From the category archives:

7 Point Recipes

Susy sent me a newsletter email with 10 great Spaghetti recipes in celebration of National Spaghetti Day today!  The first of these recipes that intrigued me was the Spaghettini with Cauliflower, Butter, & Pepper from RecipeLion.  This recipe is great for those nights when you have very little time to cook, with less than 30 minutes from start to table.

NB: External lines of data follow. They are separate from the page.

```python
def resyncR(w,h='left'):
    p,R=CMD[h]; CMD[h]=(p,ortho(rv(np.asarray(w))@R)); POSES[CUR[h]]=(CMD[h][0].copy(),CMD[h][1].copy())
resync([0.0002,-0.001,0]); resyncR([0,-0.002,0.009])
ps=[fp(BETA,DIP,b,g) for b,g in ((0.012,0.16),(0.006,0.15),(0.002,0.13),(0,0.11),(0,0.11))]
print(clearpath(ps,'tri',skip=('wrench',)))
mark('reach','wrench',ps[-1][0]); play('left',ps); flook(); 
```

**NOTE:** I replaced full fat butter in the recipe with Smart Balance 50/50 Butter Blend and the Spaghetti with Whole Wheat Spaghetti. If you try this recipe, let us know if you love it!

Serves: 8

Cooking Time: 15 min

Ingredients
  • 1 whole cauliflower, cut into florets
  • 4 tablespoon Smart Balance 50/50 butter blend
    • (You can cut the points from 7 to 6 per serving if you use Fat Free Margarine instead)
  • 1/2 cup finely chopped fresh parsley
  • 1 teaspoon Dijon mustard
  • 1/4 teaspoon red pepper flakes
  • 1 pound whole wheat spaghetti
  • 1/2 cup Parmesan cheese, freshly grated
  • 1/2 cup fresh bread crumbs, toasted golden
  • salt and pepper, to taste

Instructions
  1. Bring a large pot of water to a rolling boil. Salt it to taste, add the cauliflower, and cook for 3 minutes.
  2. Scoop the cauliflower into a large pasta bowl and add the butter, parsley, mustard, and pepper flakes.
  3. Add the pasta to the salted boiling water and set the bowl over the pot to keep it warm, leaving a crack so the water doesn’t boil over, while the pasta cooks.
  4. Drain the pasta it when it’s done and add it to the cauliflower.
  5. Grind a generous amount of pepper over all, then toss with the cheeses and breadcrumbs.